Climate change is fundamentally altering the Western Antarctic Peninsula:

  • temperatures reached a record 20.75°C in February 2020
  • the average daily temperature that month was two degrees higher than the mean over the past 70 years
  • almost 90 percent of the region’s glaciers are receding rapidly
  • in spring 2016, sea-ice levels reached their lowest since records began
  • if carbon emissions keep climbing, within 50 years the area of sea-ice will almost halve, and the volume of ice-shelves will decrease by one quarter

As sea ice recedes, populations of larval and juvenile krill, which use the ice for shelter and to feed off the algae it attracts, decline.

A warmer climate and less sea-ice cover will also give opportunities to invasive species, which can enter the territory via international ships, including those carrying tourists.

The lasting tourism and research footprint

Tourism’s footprint is growing. The Peninsula is the most-visited region in Antarctica, owing to its proximity to South America, dramatic beauty and rich marine ecosystem.

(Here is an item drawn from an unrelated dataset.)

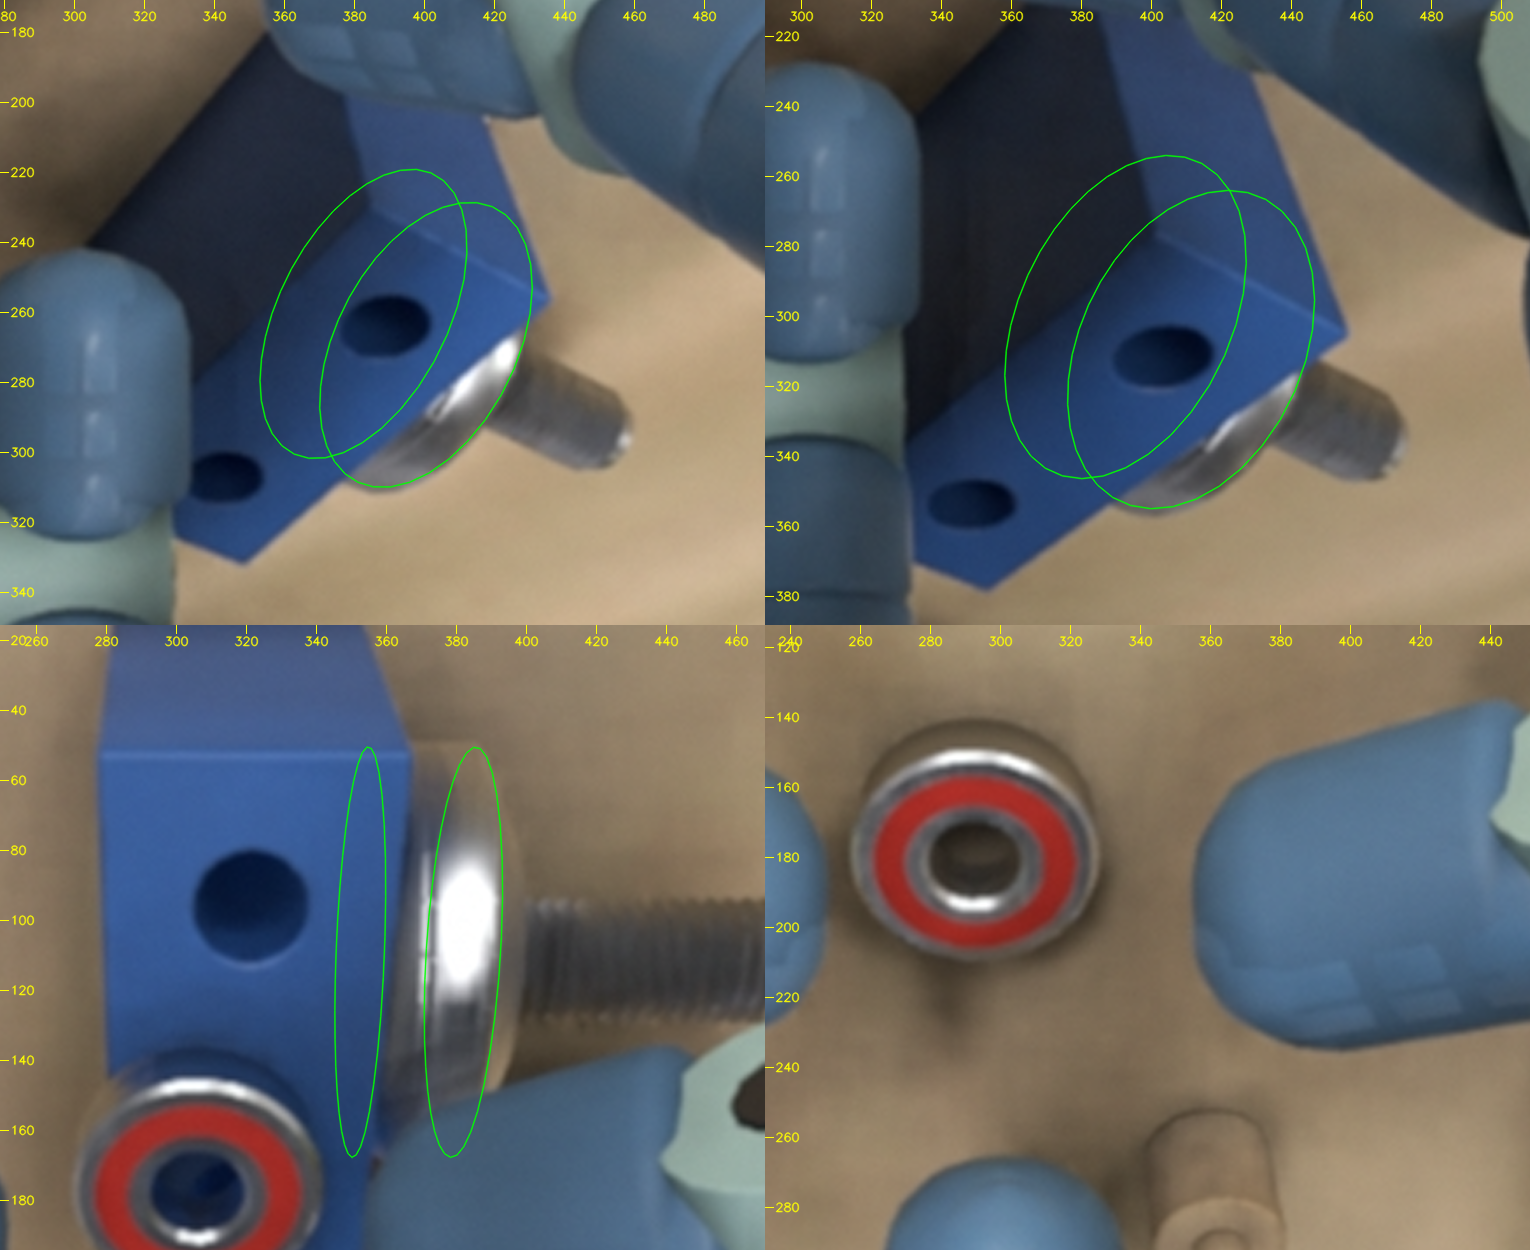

Tourist numbers have more than doubled in the past decade, with 74,000 visiting last year compared to 33,000 in 2009.

“Ships can pollute the ocean with micro-plastics, oils and ship noise,” said Dr Justine Shaw, another co-author from the University of Queensland.

While the International Association of Antarctica Tour Operators (IAATO), a self-regulating association that advocates for safe and environmentally responsible travel, provides guidelines for cruise ships and tourists, “an increasing number of vessels that are not IAATO members and that carry up to about 500 passengers have begun visiting the region, and this is concerning as it adds greater pressure,” Dr Shaw said.

While the collection of data and knowledge is important, research activities can also potentially damage the Antarctic Peninsula’s sensitive environment, the team stated.

The Peninsula hosts science facilities belonging to 18 nations — the highest concentration on the continent. New stations and expansions are ever-present.

While these scientific endeavours can increase our understanding of native species’, there can be negative impacts on the region if not properly managed. Dr Shaw explained: “Buildings and infrastructure displace wildlife and vegetation.”

Three ways to protect the Peninsula

1. A Marine Protected Area (MPA) designation for the watersThe authors endorse a proposed MPA for the western Antarctic Peninsula. Led by Chile and Argentina, this is due to be discussed during a two-week meeting commencing 19 October by the Commission for the Conservation of Antarctic Marine Living Resources (CCAMLR), a group of governments that collectively manage the Southern Ocean’s resources.

The MPA would reduce commercial fishing in ecologically sensitive areas, helping preserve the food chain and ensuring greater sustainability for the future in surrounding areas.

A comparable MPA for the Ross Sea, in southern Antarctica, was agreed to in October 2016 to global celebration.

2. Protect land areas

Only 1.5 percent of Antarctica’s ice-free terrain enjoys formal protected status. Much unprotected land is adjacent to research and tourist areas and is therefore vulnerable to human-generated risks like pollution and invasive species.

The authors call for a greater extent and variety of landscapes to be protected.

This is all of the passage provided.